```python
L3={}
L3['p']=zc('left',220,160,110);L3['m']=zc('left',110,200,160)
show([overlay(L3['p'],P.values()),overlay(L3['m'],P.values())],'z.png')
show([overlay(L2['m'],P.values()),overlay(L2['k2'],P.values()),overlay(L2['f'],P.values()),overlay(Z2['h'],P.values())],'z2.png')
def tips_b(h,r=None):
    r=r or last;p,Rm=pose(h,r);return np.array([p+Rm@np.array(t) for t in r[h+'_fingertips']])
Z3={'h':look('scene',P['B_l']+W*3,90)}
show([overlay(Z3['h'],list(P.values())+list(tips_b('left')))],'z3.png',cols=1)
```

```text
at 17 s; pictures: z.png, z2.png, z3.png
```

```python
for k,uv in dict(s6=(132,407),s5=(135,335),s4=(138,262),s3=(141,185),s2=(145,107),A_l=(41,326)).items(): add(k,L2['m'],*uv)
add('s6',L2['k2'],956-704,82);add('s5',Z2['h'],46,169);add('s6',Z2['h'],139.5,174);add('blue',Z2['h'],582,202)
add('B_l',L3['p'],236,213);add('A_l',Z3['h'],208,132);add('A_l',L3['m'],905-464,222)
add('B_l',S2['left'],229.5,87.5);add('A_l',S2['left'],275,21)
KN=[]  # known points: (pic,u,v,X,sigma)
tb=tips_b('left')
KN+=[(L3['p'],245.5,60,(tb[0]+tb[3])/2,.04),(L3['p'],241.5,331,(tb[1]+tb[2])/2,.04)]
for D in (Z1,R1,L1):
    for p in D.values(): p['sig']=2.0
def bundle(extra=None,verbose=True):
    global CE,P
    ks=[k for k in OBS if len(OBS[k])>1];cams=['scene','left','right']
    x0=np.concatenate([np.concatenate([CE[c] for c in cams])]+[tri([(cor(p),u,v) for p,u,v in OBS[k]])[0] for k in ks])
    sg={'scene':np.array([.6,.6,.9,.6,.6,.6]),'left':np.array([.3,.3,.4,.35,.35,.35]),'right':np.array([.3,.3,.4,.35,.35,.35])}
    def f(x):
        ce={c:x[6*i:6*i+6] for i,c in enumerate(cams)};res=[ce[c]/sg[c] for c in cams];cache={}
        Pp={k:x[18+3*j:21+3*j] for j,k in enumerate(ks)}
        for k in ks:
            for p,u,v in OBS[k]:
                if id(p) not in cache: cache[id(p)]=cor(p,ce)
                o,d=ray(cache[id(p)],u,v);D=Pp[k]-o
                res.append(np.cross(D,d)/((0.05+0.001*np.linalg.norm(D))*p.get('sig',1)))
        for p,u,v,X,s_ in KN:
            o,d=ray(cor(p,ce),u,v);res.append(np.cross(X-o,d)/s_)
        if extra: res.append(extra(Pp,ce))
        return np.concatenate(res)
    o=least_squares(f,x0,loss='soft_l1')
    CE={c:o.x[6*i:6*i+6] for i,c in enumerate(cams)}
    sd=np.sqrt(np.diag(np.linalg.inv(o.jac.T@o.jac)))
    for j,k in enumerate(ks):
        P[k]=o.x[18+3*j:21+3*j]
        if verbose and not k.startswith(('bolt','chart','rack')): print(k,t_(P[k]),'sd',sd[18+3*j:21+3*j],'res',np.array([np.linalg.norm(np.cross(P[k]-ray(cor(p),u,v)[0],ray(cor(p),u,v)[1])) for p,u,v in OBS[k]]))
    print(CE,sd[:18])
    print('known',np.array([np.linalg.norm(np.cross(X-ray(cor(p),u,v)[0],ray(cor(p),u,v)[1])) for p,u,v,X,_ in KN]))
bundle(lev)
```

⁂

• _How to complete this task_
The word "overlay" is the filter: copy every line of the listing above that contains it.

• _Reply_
show([overlay(L3['p'],P.values()),overlay(L3['m'],P.values())],'z.png')
show([overlay(L2['m'],P.values()),overlay(L2['k2'],P.values()),overlay(L2['f'],P.values()),overlay(Z2['h'],P.values())],'z2.png')
show([overlay(Z3['h'],list(P.values())+list(tips_b('left')))],'z3.png',cols=1)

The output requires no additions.